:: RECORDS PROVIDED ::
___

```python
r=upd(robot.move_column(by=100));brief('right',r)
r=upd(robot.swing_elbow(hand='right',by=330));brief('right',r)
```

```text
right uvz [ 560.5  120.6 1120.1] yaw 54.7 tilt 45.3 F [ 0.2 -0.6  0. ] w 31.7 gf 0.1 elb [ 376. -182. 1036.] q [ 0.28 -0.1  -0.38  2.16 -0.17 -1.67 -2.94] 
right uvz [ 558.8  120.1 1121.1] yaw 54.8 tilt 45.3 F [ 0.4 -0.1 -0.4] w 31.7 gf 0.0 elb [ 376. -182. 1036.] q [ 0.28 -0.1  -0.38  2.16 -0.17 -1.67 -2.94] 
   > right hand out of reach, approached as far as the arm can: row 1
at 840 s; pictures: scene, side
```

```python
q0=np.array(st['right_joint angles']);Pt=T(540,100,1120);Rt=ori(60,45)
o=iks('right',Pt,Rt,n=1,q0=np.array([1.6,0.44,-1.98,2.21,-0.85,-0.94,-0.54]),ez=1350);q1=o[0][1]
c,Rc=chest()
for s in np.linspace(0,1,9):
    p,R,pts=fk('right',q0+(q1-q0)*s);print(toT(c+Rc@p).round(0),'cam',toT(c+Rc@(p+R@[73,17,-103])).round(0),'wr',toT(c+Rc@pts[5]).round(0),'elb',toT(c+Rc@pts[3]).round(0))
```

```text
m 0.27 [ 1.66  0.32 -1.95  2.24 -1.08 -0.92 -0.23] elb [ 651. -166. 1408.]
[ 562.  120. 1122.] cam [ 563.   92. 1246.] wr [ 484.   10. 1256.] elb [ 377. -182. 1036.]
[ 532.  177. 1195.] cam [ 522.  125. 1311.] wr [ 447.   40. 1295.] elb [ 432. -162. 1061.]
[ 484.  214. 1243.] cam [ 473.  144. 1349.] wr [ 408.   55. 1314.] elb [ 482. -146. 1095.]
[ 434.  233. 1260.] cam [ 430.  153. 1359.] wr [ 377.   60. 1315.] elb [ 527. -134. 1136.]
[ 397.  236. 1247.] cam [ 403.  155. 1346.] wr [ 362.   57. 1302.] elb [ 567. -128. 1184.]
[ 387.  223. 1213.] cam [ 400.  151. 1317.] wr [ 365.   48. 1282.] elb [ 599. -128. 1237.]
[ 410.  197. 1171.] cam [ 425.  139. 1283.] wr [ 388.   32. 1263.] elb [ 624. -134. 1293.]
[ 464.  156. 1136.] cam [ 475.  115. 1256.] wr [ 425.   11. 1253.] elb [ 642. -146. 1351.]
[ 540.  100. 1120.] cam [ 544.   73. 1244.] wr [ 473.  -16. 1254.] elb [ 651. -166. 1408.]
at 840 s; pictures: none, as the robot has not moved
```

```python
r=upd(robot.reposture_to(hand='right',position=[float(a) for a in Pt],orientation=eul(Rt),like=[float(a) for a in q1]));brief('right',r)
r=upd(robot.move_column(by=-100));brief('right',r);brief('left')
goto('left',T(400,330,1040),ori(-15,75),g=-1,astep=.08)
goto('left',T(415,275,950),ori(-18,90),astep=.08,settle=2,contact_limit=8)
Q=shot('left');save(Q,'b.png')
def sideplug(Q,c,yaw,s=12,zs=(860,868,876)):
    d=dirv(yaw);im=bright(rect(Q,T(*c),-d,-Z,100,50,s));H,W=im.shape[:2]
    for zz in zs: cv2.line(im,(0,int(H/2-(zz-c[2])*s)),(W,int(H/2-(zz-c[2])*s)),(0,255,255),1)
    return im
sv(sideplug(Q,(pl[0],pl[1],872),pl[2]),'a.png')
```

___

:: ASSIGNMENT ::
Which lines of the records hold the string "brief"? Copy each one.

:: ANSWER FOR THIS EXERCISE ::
r=upd(robot.move_column(by=100));brief('right',r)
r=upd(robot.swing_elbow(hand='right',by=330));brief('right',r)
r=upd(robot.reposture_to(hand='right',position=[float(a) for a in Pt],orientation=eul(Rt),like=[float(a) for a in q1]));brief('right',r)
r=upd(robot.move_column(by=-100));brief('right',r);brief('left')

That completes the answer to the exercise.